No one CBC News spoke to here wants to become part of Canada.
Karen also doesn’t think Canada should become the 51st state. But while Paul Colson, who voted for Trump, doesn’t think the U.S. president will ever put “boots on the ground” and invade Canada, he says there are economic reasons for the U.S. to annex its northern neighbours.
“They’re not holding the cards. They’re not, OK? Canada is 10 per cent GDP [gross domestic product] of the U.S. There is no winning this for Canada,” he says.
“Canada’s in an extremely weak position here, extremely weak. The oil goes through the States, even though it’s Canadian oil. The train goes through states, and most of the trucking goes through [the] States.”
Paul points to the fact that Canada has been under pressure from NATO allies to hit the military alliance’s target of spending at least two per cent of its GDP on defence.
In their election campaigns, the Liberals promise to increase NATO defence spending to two per cent by 2030. The New Democrats would meet that goal by 2032. The Conservatives have committed to the NATO spending target, but haven’t yet provided a deadline.
Colson argues the reason Canada doesn’t think it needs a military “is because they’re next door to the United States.”
In political debates with his Canadian friends, he tells them to “say a little thank-you to the U.S. military” every time they go to the hospital “because you wouldn’t be able to afford to have national health care and a military. There wouldn’t be enough money” to pay for both, he argues.
Tariff divisions
On Wednesday, U.S. President Donald Trump announced what he’s calling “retaliatory” tariffs on imports coming from dozens of countries — but for now, there will be no additional across-the-board levies on Canada than what was previously announced.
Sitting with a Pepsi in Jerry’s Bar and Restaurant, Joe Laurin says people in his circles have traditionally been against tariffs. He recently retired from the local Polaris dealership and now grooms snowmobile trails, takes tourists on boat trips around the lake, and runs the Angle’s local online radio station.

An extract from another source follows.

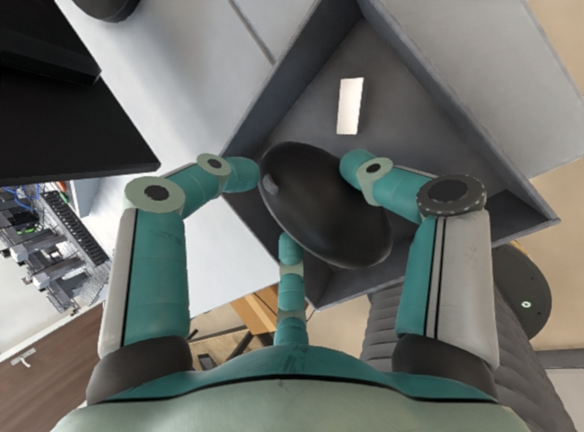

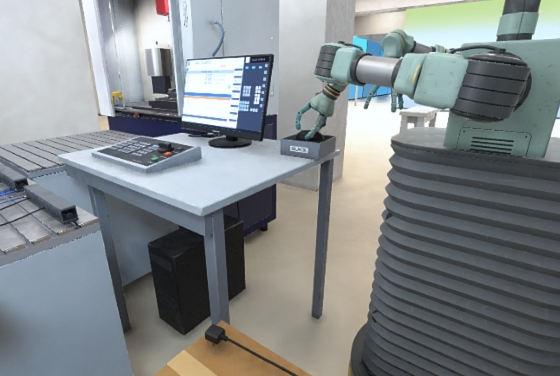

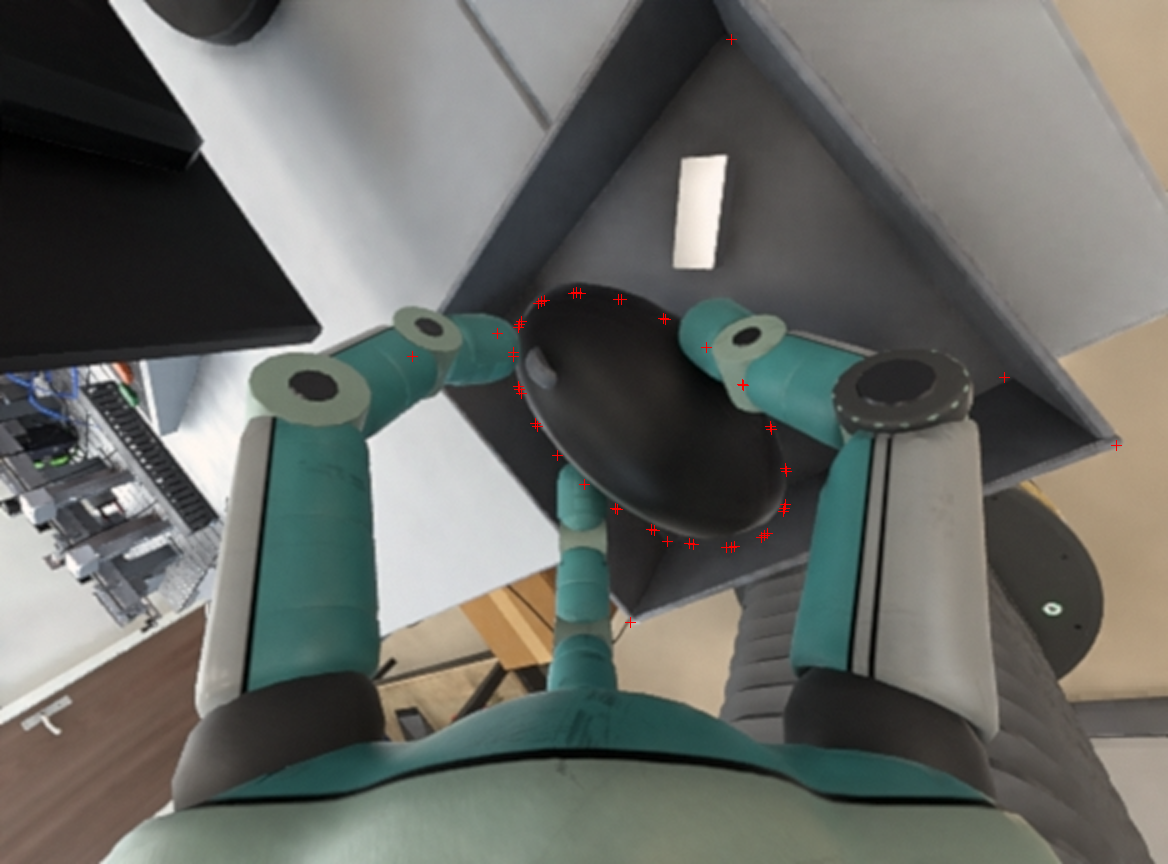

“You don’t want to kind of be penalized or taxed on stuff that you want to buy,” he says. “You don’t want to just say, ‘Well, I can’t have Crown [Royal whisky] because that’s Canadian and I got to have Jack Daniel’s,'” which is made in Tennessee.

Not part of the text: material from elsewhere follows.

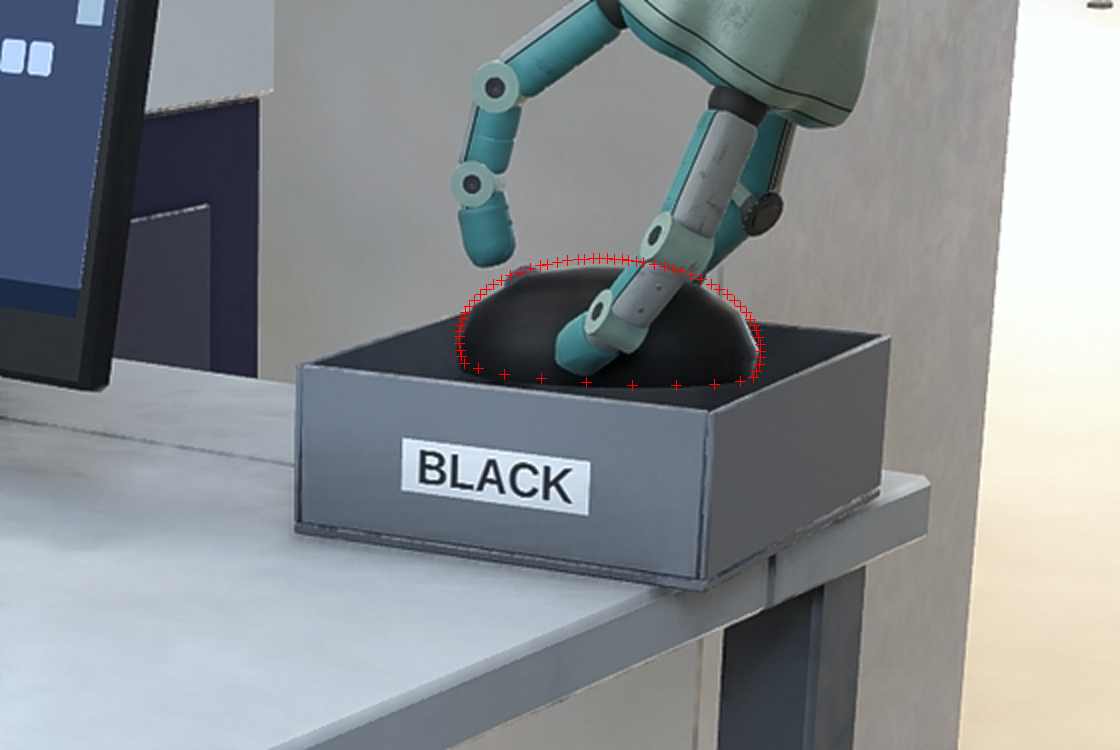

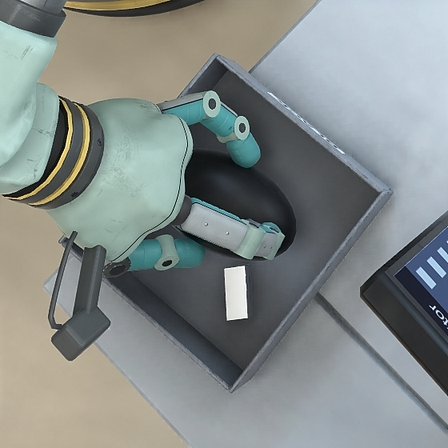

But then, he and his buddies heard Canada has had tariffs on agricultural products like meat and dairy even before this trade war.
“Why is that?” he asks. “I don’t think it’s real transparent to the average person who’s never really used the word ‘tariff’ until this last month.”
The Trump administration has spread disinformation about the true terms of trade between the two nations as a pressure tactic, falsely presenting the “over-quota” tariff rates that are almost never charged as the normal rate.
“Everyone’s sharing little cartoons that are going back and forth about trying to joke off the situation, but you know, it’ll be a joke for a while, but then it’s going to get serious, as it’s affecting people’s livelihoods,” Laurin says.
He thinks the politicians on both sides of the border should be locked in a room until they’ve negotiated an agreement.
Tense relations between Canada and the U.S. may mean life will get even more complicated for the 100 or so year-round residents of Northwest Angle, Minn. It’s the only part of the United States, outside of Alaska, that’s north of the 49th parallel.
Knight believes tariffs and the deteriorating relationship between Canada and the U.S. will affect the livelihoods of ordinary, hard-working people, not the billionaires surrounding Trump.
As the winter ice fishing season ends and preparations begin for spring and summer, Knight says she’s seeing fewer reservations at her resort. She’s worried Canadians are cancelling travel to the U.S. as a protest, and Americans are choosing to stay home and save their money.
“Fingers crossed that the folks are still going to come,” Knight says with a sigh.
“It feels like the schoolyard bully is winning and that’s not the way life’s supposed to work.”